Security operations teams are at breaking point. Analysts are drowning in alerts, detection engineers are stuck in an endless cycle of tuning rules, and proactive threat hunting has become a luxury rather than a priority. Meanwhile, cyber attacks are evolving, growing faster, smarter, and more sophisticated.

To keep up, teams need to rethink how they operate. The solution isn’t to add headcount—it’s to work smarter. Today, generative AI helps security teams with simple tasks like summarizing incident reports. Agentic AI— AI that thinks, acts, and learns autonomously—is already handling security incidents end-to-end. (For an in-depth discussion of generative vs. agentic AI, check out our blog on the subject.)

But now the next evolution of agentic AI is emerging: a system of orchestrated AI agents that work together to solve problems and take action faster and more consistently.

In this blog, we’ll explore:

  • What multi-agent systems are and how they build on the foundation of agentic AI.
  • How multi-agent systems could transform security operations, with concrete examples of their potential in threat detection and response.
  • What’s next for AI in cybersecurity, including addressing common concerns such as workforce impact.

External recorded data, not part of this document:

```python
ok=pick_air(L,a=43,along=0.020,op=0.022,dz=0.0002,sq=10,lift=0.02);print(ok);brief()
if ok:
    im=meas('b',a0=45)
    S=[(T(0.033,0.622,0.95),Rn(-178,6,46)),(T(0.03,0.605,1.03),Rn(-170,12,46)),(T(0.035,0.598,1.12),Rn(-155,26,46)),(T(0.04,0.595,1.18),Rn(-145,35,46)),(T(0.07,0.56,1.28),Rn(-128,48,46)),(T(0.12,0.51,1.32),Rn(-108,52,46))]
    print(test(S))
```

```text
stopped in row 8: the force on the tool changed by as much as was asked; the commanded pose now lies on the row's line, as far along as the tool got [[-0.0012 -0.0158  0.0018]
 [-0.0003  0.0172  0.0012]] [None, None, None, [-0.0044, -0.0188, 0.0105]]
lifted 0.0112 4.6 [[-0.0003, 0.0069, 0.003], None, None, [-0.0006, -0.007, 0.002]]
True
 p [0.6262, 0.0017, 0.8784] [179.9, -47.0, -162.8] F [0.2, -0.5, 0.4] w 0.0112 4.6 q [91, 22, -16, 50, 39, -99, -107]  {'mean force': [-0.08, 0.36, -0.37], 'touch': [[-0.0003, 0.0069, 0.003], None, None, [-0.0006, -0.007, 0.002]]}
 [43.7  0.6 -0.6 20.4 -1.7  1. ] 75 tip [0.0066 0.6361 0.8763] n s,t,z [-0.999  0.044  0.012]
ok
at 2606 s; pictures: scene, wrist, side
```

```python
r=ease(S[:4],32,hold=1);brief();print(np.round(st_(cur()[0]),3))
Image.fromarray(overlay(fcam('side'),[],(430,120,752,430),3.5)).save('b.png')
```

Multi-Agent Systems: The Next Big Thing in AI for Security Operations

The next iteration of agentic AI is multi-agent systems, sometimes referred to as “super agents.” Think of it like a team within your organization, made up of individuals hired to do specific jobs and a single manager who oversees strategy and delegates tasks to the individuals.

This team of agents, led by an orchestrator, synthesizes massive amounts of data, shares information, analyzes options, and executes solutions with precision, combining their advanced capabilities into one system.

Many companies are starting to use AI agents to perform a job made up of multiple tasks. For example, ReliaQuest uses AI agents for things like alert investigation and incident response, leveraging their ability to think and act autonomously to free up human analysts for higher-priority work.

Multi-agent systems, though, are built to handle complex, multi-faceted workflows. Each agent is not only equipped with tools to perform a variety of tasks but can also interact with—or even dynamically create—other specialized agents to achieve broader objectives set by the orchestrator.



How AI Multi-Agents Could Redefine Cybersecurity

A multi-agent system embedded in a security operations platform might consist of multiple autonomous AI agents that perform specific roles—such as an IR analyst agent, a detection engineer agent, or a threat hunter agent, all managed by an orchestrator agent or “SOC director.”

These agents could collaborate with one another to handle the full spectrum of threat detection, containment, investigation, and response workflows.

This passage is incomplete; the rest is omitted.